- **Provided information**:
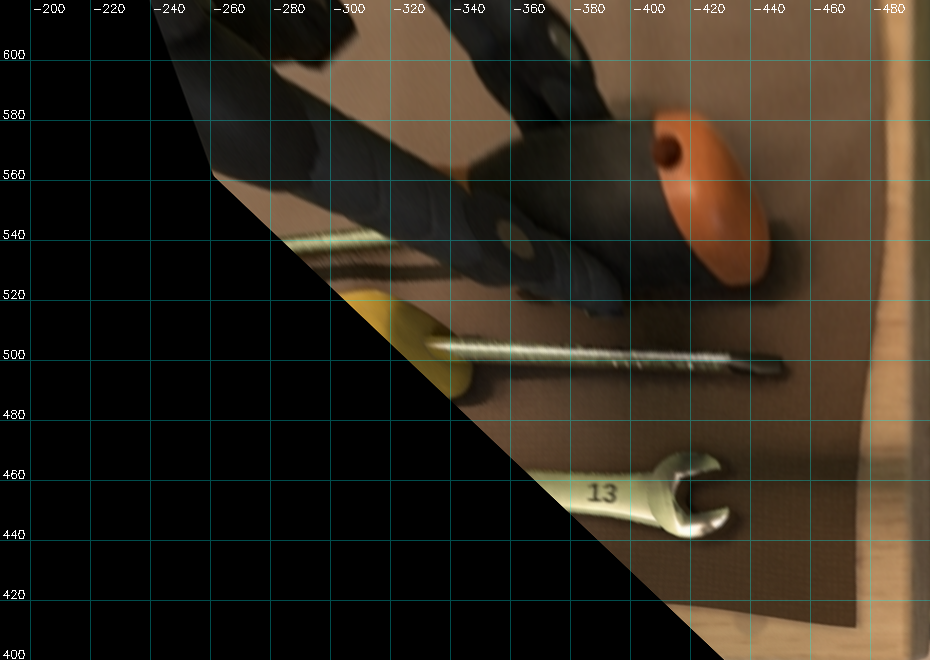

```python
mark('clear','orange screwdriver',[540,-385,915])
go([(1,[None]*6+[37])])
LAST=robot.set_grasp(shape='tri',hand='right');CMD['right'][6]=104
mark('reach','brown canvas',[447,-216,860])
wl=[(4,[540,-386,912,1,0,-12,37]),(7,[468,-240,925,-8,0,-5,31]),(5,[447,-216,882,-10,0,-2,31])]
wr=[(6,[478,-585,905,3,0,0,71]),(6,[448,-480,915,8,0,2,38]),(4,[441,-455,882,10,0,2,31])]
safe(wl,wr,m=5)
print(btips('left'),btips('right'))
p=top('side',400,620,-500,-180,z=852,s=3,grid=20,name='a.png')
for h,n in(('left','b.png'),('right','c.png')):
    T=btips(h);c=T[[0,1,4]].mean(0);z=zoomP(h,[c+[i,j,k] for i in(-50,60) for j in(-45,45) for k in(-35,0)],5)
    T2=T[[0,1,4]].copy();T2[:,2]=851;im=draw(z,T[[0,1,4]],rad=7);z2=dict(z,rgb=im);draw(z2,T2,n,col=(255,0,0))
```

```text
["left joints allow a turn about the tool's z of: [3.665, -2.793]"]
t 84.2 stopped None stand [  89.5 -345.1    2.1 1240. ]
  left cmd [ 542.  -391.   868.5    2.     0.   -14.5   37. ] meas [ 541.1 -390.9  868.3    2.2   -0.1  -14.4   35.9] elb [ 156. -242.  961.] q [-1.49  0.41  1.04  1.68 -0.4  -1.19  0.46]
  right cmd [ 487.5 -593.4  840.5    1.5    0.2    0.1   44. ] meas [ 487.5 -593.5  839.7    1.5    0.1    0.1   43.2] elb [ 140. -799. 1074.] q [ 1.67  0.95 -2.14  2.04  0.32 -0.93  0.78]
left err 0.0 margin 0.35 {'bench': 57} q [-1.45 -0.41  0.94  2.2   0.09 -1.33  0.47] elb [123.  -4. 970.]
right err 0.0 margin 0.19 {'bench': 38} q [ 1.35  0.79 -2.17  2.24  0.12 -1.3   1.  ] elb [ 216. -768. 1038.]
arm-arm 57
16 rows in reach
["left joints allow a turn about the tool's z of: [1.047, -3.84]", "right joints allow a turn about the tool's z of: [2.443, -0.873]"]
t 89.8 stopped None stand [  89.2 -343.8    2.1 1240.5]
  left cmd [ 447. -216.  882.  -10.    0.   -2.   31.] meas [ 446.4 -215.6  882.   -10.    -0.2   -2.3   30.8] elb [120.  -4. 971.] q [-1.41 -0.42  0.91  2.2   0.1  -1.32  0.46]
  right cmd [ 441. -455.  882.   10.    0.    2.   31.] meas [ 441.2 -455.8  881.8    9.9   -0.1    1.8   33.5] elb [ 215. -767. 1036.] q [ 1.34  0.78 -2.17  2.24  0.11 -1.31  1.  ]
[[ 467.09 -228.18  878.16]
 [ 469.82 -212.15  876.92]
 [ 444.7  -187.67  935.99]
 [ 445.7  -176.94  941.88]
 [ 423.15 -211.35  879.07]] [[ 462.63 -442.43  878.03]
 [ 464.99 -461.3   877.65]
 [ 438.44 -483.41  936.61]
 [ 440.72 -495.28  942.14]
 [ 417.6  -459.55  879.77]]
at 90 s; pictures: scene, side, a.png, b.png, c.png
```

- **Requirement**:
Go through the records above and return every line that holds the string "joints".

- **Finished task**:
["left joints allow a turn about the tool's z of: [3.665, -2.793]"]
["left joints allow a turn about the tool's z of: [1.047, -3.84]", "right joints allow a turn about the tool's z of: [2.443, -0.873]"]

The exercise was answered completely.